- Shaxi is labeled '13' on this map of Zhongshan
- Shaxi Location within Guangdong
- Coordinates: 22°30′32″N 113°19′17″E﻿ / ﻿22.5090°N 113.3213°E
- Country: People's Republic of China
- Province: Guangdong
- Prefecture-level city: Zhongshan
- Time zone: UTC+8 (China Standard)

= Shaxi, Zhongshan =

Shaxi (沙溪镇 (沙溪鎮, Shāxī Zhèn, Sa1 Kai1 Jan3)) is a town under the administration of the prefecture-level city of Zhongshan in Guangdong Province, China, located to the west of downtown Zhongshan. The township covers an area of 55 km2 and had a population of 223,625 in 2020, including migrant workers. It is administered by 15 neighborhoods and one community committee (社区).
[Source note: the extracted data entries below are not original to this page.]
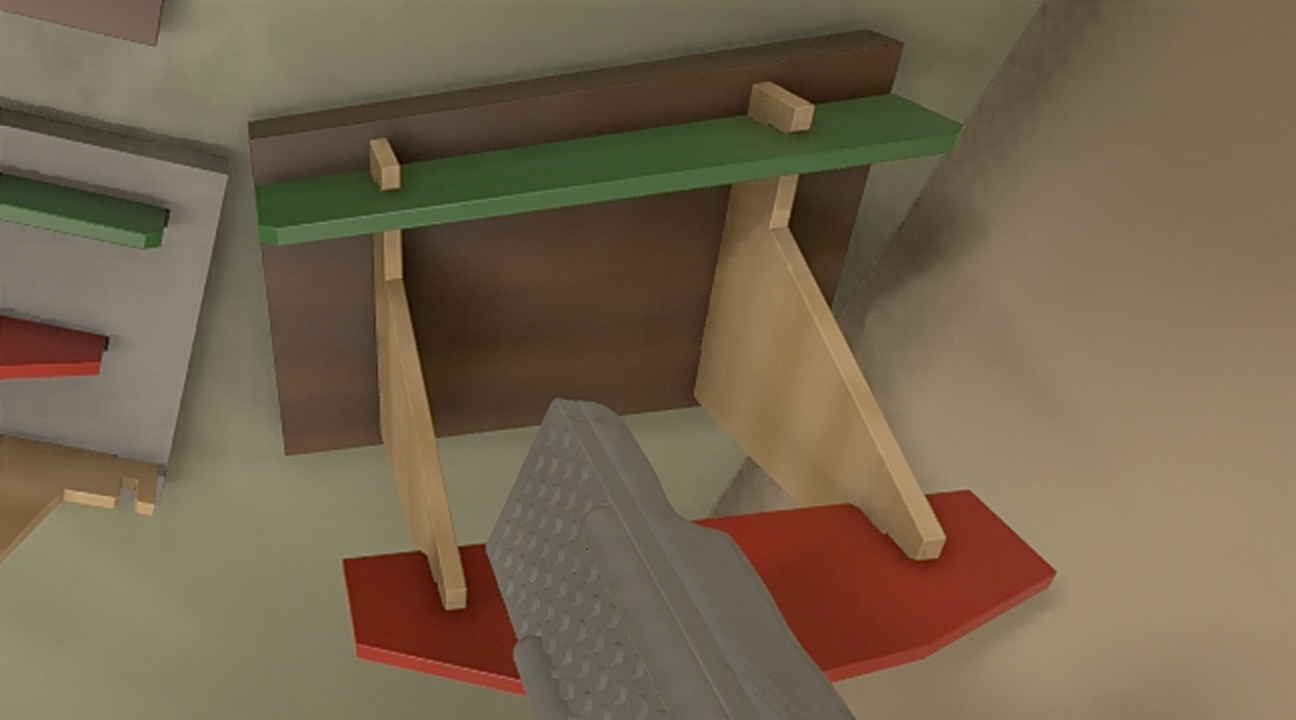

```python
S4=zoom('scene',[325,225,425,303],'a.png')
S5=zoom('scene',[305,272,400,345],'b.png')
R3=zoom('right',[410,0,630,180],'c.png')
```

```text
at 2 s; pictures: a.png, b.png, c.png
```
The town is the ancestral hometown for about 70,000 overseas Chinese in such organizations as the Hook Sin Tong. The Town speaks a unique language called the Longdu dialect.

In 2002, the GDP of Shaxi reached RMB 2.1 billion and foreign exchange earnings topped RMB 147 million. It is one of the leading manufacturing centers of casual clothing in the world producing blue jeans and shirts. Each year it holds one of the world's largest trade shows for casual wear, the Chinese International Casual Wear Trade Show (中国休闲服装博览会).

In 2002, it was designated as "China's Most Famous Town for Casual Wear" by the Chinese Textile Industry Association and Chinese Garment Association. There are currently 710 clothing manufacturers in the town, employing approximately 43,000 workers. In 2002, the township produced over 200 million garments, earning RMB 6.3 billion in sales and US$123 million in foreign currency.

The sweatshop conditions of the Lifeng Clothes Factory (丽锋服饰制衣有限公司) in Shaxi while producing Vigaze Jeans, a company based in Istanbul, were featured in the 2005 documentary China Blue.